Menurut Tedi, seluruh pembangunan dilakukan secara swadaya dan swakelola tanpa menggunakan anggaran pemerintah. Pendanaan diperoleh melalui donasi masyarakat dan dukungan berbagai mitra kemanusiaan yang memiliki visi memperluas aksesibilitas wilayah.
“Jembatan ini adalah milik masyarakat. Kami hanya menjadi fasilitator untuk membantu menjawab kebutuhan akses yang selama ini menjadi kendala warga,” kata Tedi.
Ia menambahkan bahwa pendekatan pembangunan berbasis partisipasi masyarakat menjadi faktor penting dalam menjaga keberlanjutan infrastruktur. Dengan adanya rasa memiliki, masyarakat diharapkan mampu melakukan perawatan secara mandiri apabila terjadi kerusakan ringan di kemudian hari.
![]() |
| CEO Simply Wellness Indonesia sekaligus Ketua Perwanti, Helga Abraham |
CEO Simply Wellness Indonesia sekaligus Ketua Perwanti, Helga Abraham.
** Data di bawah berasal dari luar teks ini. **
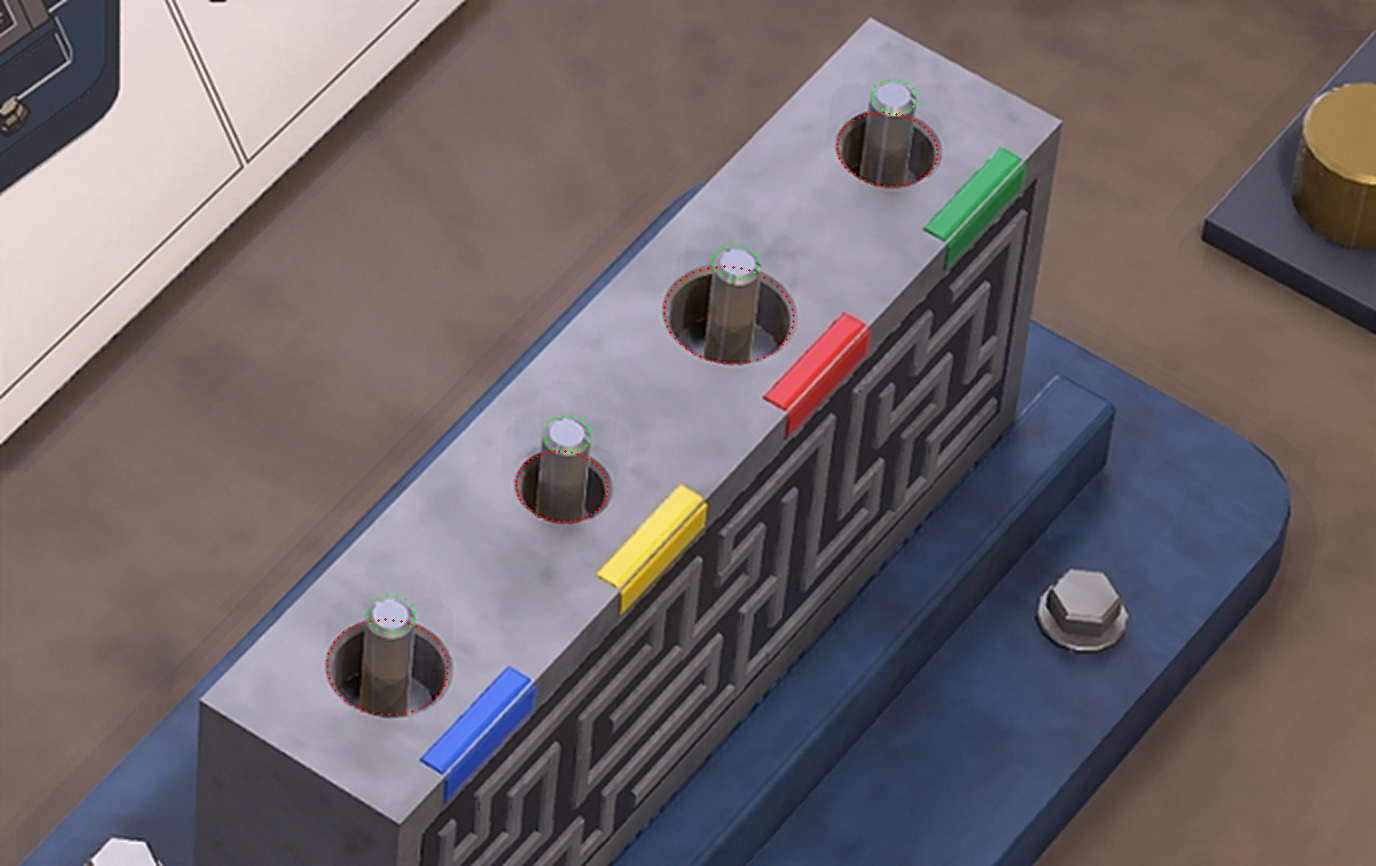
Dalam sambutannya, Helga menyebut jembatan tersebut bukan sekadar bangunan fisik, melainkan simbol transformasi sosial yang mampu memperkuat hubungan antarwarga sekaligus membuka peluang ekonomi baru.
“Jembatan ini menghadirkan akses yang lebih aman, cepat, dan efektif bagi masyarakat, mulai dari pelajar hingga pelaku usaha kecil,” ungkapnya.
Helga menilai peningkatan konektivitas wilayah memiliki korelasi langsung terhadap peningkatan produktivitas ekonomi, akses pendidikan, dan penguatan kohesi sosial masyarakat.
![]() |
| Momen saat konferensi pers |
Di sisi lain, Wakil Ketua JK One Owners Club, Rahmat Santoso, menyampaikan bahwa pembangunan Jembatan Curah Banteng merupakan jembatan ke-261 yang berhasil diwujudkan melalui sinergi komunitas otomotif, dunia usaha, dan relawan kemanusiaan.
Ia menjelaskan bahwa komunitas yang dipimpinnya tidak hanya berfokus pada aktivitas otomotif, tetapi juga menjalankan berbagai program sosial yang memberikan manfaat nyata bagi masyarakat.
“Kami ingin memastikan setiap kegiatan komunitas memiliki dampak sosial yang berkelanjutan dan dapat dirasakan langsung oleh masyarakat,” tegas Rahmat.
![]() |
| Wali Kota Batu, H. Nurochman |
Wali Kota Batu, H. Nurochman, yang turut hadir dalam peresmian tersebut menyampaikan apresiasi kepada seluruh pihak yang telah berkontribusi. Menurutnya, pembangunan jembatan menjadi bukti bahwa kolaborasi lintas sektor mampu menghadirkan solusi konkret terhadap kebutuhan masyarakat.
Ia menegaskan bahwa Pemerintah Kota Batu siap mengambil peran dalam pemeliharaan jembatan agar manfaatnya dapat dirasakan dalam jangka panjang.
“Jembatan ini bukan hanya sarana penghubung fisik, tetapi juga simbol pengabdian, solidaritas, dan kepedulian sosial,” ujar Nurochman.
![]() |
| Pembina Vertical Rescue Indonesia, Letjen TNI (Purn) A.M. Putranto |
Sementara itu, Pembina Vertical Rescue Indonesia, Letjen TNI (Purn) A.M. Putranto, menjelaskan bahwa pembangunan jembatan dilakukan untuk mengatasi hambatan mobilitas yang selama ini dihadapi masyarakat. Dengan hadirnya jembatan tersebut, waktu tempuh warga menjadi lebih singkat sehingga aktivitas ekonomi, pendidikan, dan sosial dapat berjalan lebih efektif.
Ia berharap masyarakat dapat menjaga dan merawat fasilitas tersebut sebagai aset bersama yang memiliki nilai strategis bagi pembangunan daerah.
![]() |
| Jembatan sungai curah banteng |
Peresmian Jembatan Curah Banteng menjadi momentum penting dalam memperkuat paradigma pembangunan berbasis kolaborasi. Kehadirannya tidak hanya meningkatkan aksesibilitas wilayah, tetapi juga menjadi katalisator pertumbuhan ekonomi, peningkatan kualitas hidup masyarakat, serta penguatan modal sosial di Kota Batu.